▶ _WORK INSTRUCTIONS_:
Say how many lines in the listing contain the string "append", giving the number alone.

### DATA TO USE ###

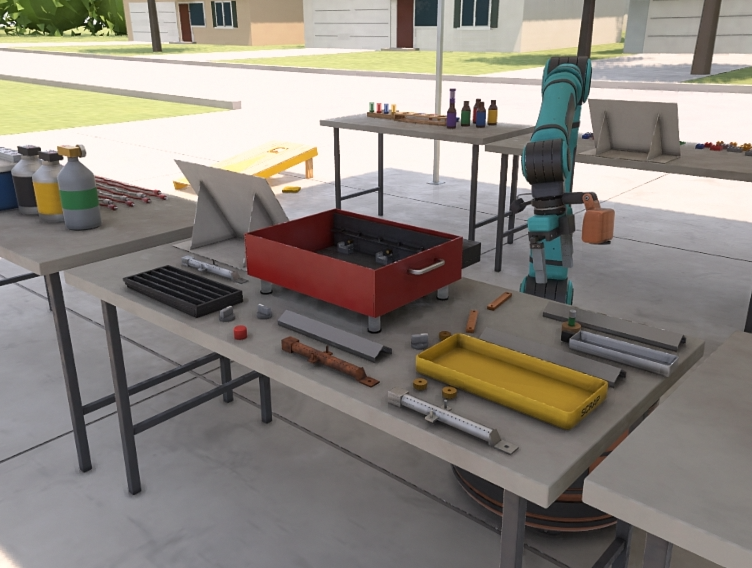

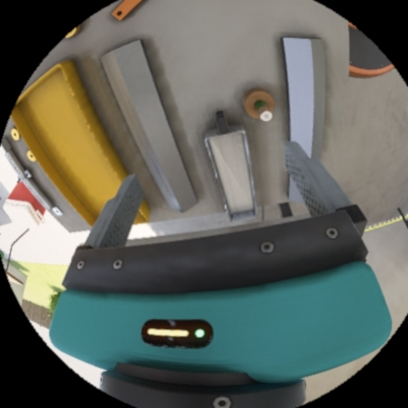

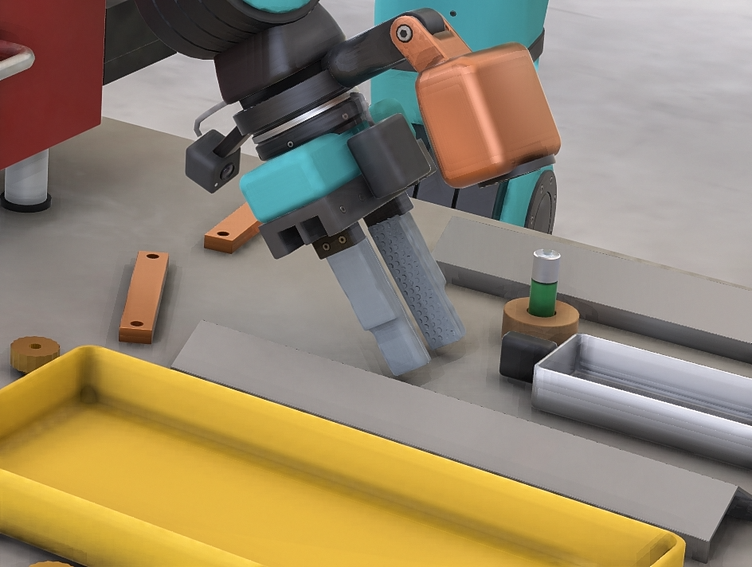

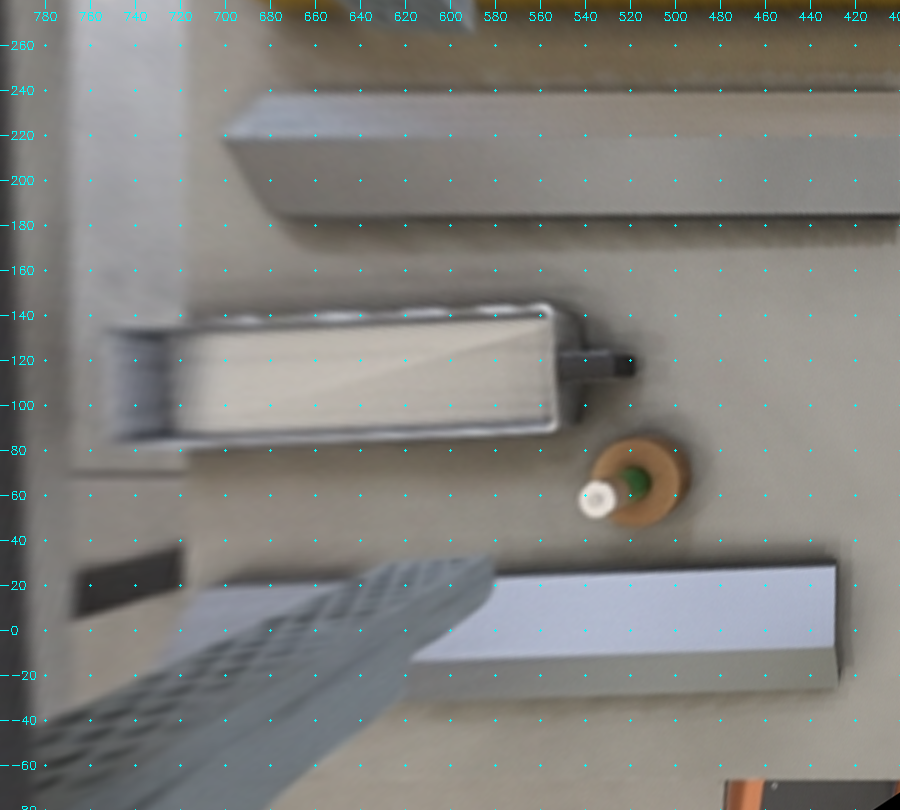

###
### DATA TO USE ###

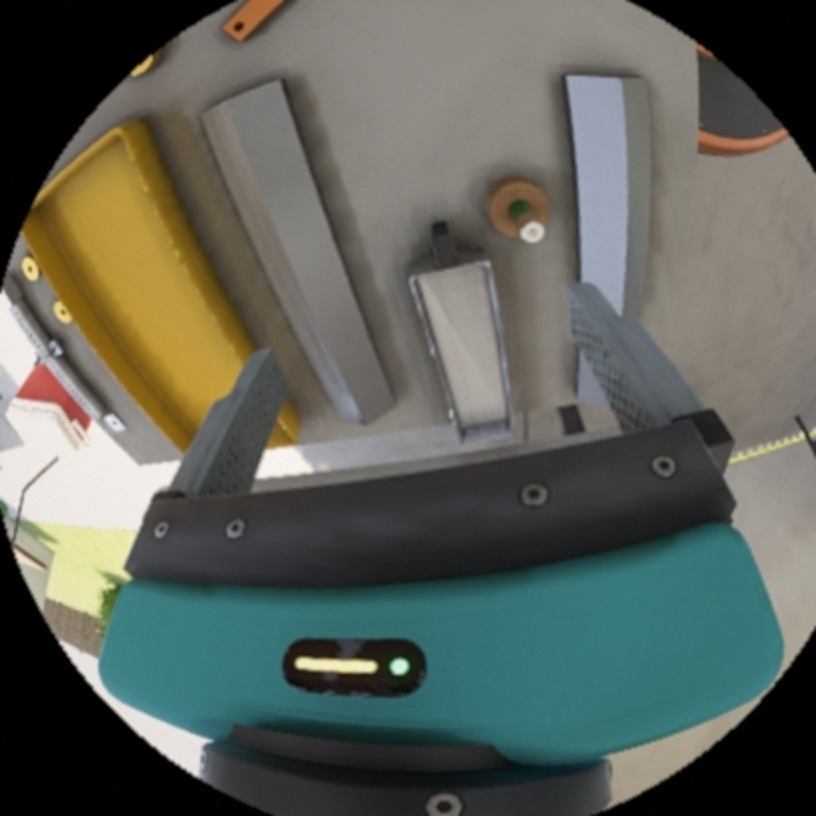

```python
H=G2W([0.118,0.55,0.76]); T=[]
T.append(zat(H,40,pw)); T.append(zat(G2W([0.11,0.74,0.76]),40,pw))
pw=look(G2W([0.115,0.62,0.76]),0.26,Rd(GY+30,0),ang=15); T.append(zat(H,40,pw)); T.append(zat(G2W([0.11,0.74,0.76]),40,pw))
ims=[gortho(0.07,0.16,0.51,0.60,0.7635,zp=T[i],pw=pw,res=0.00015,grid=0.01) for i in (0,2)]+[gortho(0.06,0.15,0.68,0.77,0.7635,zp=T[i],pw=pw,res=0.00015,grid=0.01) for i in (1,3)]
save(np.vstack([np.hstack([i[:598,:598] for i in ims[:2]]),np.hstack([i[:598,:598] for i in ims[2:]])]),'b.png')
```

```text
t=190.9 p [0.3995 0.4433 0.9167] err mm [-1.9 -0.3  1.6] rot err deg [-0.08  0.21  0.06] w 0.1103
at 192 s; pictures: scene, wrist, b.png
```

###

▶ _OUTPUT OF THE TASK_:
2